Nur ein Pastor für den gesamten Darß

Statt der 1700 Nordkirchen-Pastoren im Jahr 2020 werden im Jahr 2030 nur noch 1100 auf den Kanzeln stehen, Seelsorge anbieten, Kirchengebäude erhalten. Im pommerschen­ Kirchenkreis soll die Zahl von 120 Pastoren im Jahr 2020 auf 95,5 im Jahr 2025 sinken. Auf dem gesamten Darß wird dann zum Beispiel­ nur eine Pfarrstelle verbleiben.

Propst Gerd Panknin
Propst Gerd PankninDaniel Vogel /kirche-mv.de

„Das ist nicht schön“, seufzt Pastor Matthias Ballke aus Kemnitz bei Greifswald: „Wir erleben seit 30 Jahren den Niedergang, immer wieder werden Pfarrbereiche zusammengelegt.“ Zu Wendezeiten hätten in Kemnitz und Umgebung noch drei Kollegen gearbeitet, heute ist er allein für das Gebiet zuständig. Und wenn Brendel im zehn Kilometer entfernten Katzow erst pensioniert ist, müssen Ballke und seine verbleibenden Kollegen in Wolgast und den anderen umliegenden Orten sehen, wie sie die Gemeindeglieder von dort auch noch „mitversorgen“. „Das kriegen wir schon hin, das lässt sich alles gestalten“, meint Ballke. „Nur bräuchten wir irgendwann mal Ruhe und Stabilität. Es ist schon zu viel Kraft in Strukturveränderungen geflossen.“

Wie die Nordkirche den Pastorenmangel abzufedern versucht, sieht Ballke zum Teil skeptisch. 2019 hatte die Landessynode beschlossen, über das „Personalplanungsförderungsgesetz“ mit Einstellungsstopps die wenigen nachrückenden Pastoren gleichmäßig in alle Teile der Landeskirche zu lenken – damit nicht auf dem Land riesige weiße Flecken entstünden, während sich in den Städten der Nachwuchs tummle. Propst Gerd Panknin, der im pommerschen Kirchenkreis für Personalfragen zuständig ist, findet das erleichternd: „Dafür können wir dankbar sein.“

Wie im Sozialismus

Ballke dagegen fühlt sich an sozialistische Planwirtschaft erinnert. „Ich glaube, es wäre besser gewesen, den Wettbewerb um die Kandidaten zuzulassen“, meint er. „Das hätte eher Kreativität freigesetzt und für die Attraktivität des Berufs gesorgt.“ Das jetzige Prozedere sei von Mutlosigkeit gezeichnet. „Aber das ist natürlich nur die Sicht eines einfachen Pastors – ich kenne die Hintergründe ja nicht genauer.“

Immerhin, eines findet Ballke gut: Der pommersche Kirchenkreis hatte die Gemeinden angesichts der anstehenden Pensionierungswelle im Jahr 2019 aufgerufen, sich in „Regionen“ zusammenzufinden und eine Vision zu entwickeln: wie die Pastoren und anderen Hauptamtlichen benachbarter Gemeinden künftig stärker im Team arbeiten, sich gegenseitig besser entlasten und enger miteinander kooperieren könnten. Professionelle Gemeindeberater moderierten die Gespräche.

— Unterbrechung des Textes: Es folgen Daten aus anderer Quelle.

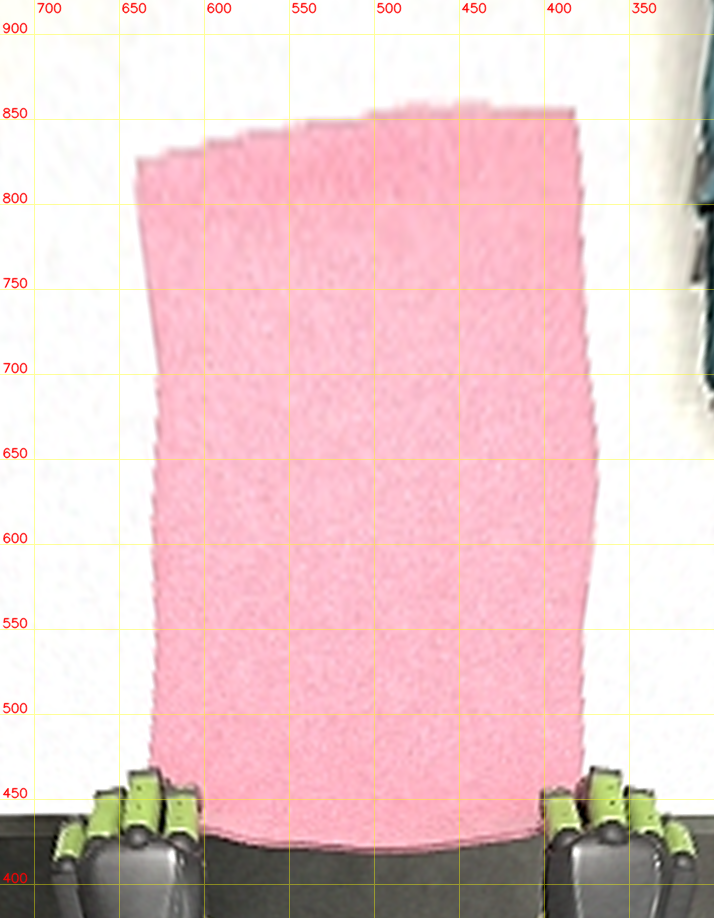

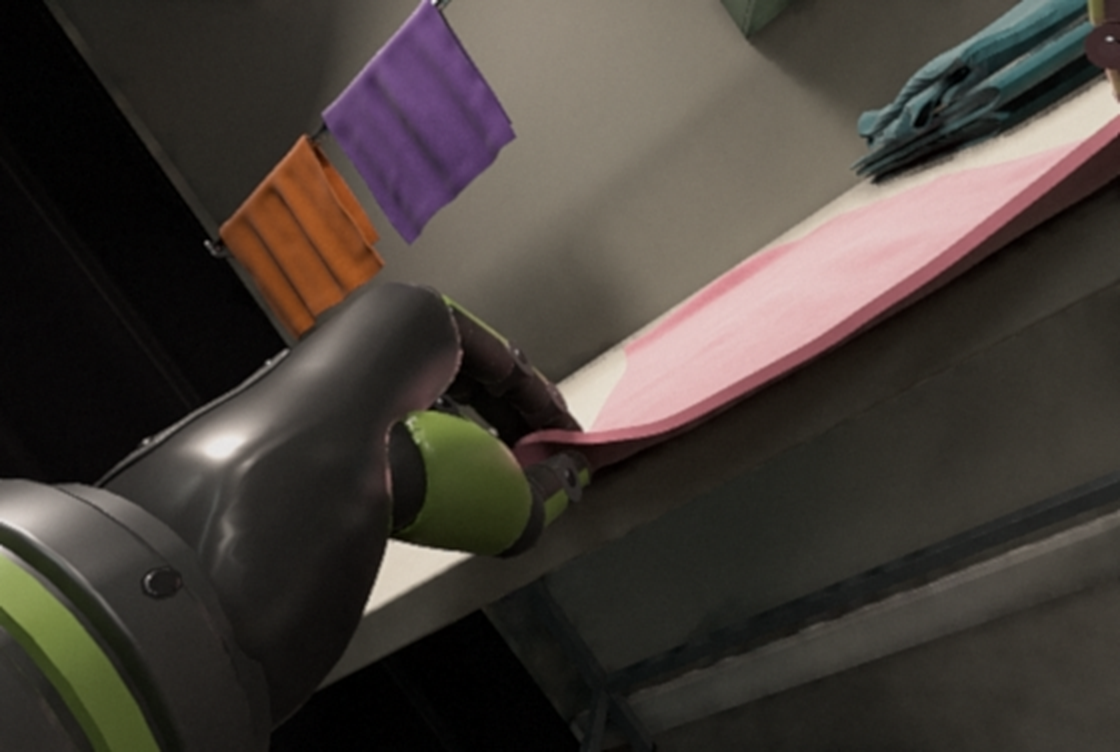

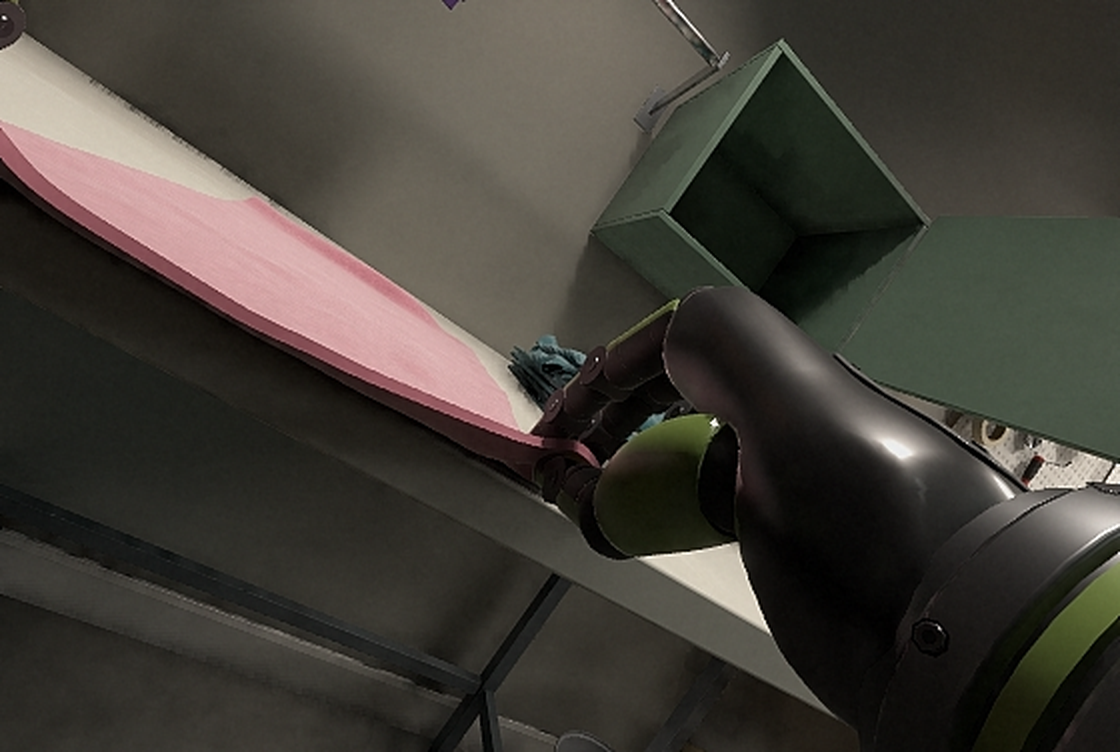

„Fruchtbare Zusammenarbeit“

„Das war gut“, sagt Matthias Ballke. Seine Gemeinde kooperiere schon länger mit Züssow-Zarnekow-Ranzin. „Wir haben eine gemeinsame Pfarramtsassistentin und organisieren gemeinsame Konfi-Freizeiten.“ Im Rahmen der Gespräche sei die Idee aufgekommen, künftig auch den Gemeindebrief gemeinsam herauszugeben. Der Friedhofs-Mitarbeiter von Züssow-Zarnekow sei zudem Spezialist für Baumpflege und könne sein Wissen auch in Kemnitz einsetzen. „Umgekehrt haben wir einen Hausmeister, der dort manches übernehmen kann.“ Sich so als Region aufzustellen, sei „fruchtbar“.

Schlimme Vorstellung

Allerdings hatten die Gemeinden in den Gesprächen auch die Aufgabe, festzulegen, welche Pfarrstelle in ihrer Region ab 2020 „ruhen“ könnte. „Das sind schmerzvolle Entscheidungen“, sagt Propst Panknin. Zumal es im Moment nicht so aussehe, als ob man diese Stellen je wieder besetzen könne. „Aber wir wollen uns diese Möglichkeit zumindest offenhalten.“

Für Pastor Jim Brendel ist die Vorstellung, dass nach ihm erst mal kein Pastor mehr kommt, schwer auszuhalten. „Das fühlt sich an, als würde hinter mir das Licht gelöscht“, sagt er. „Aber das stimmt natürlich nicht, es geht ja weiter. Und es ist auch nicht das Ende der Kirche.“ Das Verhältnis zwischen Verwaltung und Gemeindepastoren droht ihm allerdings in eine Schieflage zu kommen. „Bald verwaltet sich die Verwaltung nur noch selbst“, mutmaßt er.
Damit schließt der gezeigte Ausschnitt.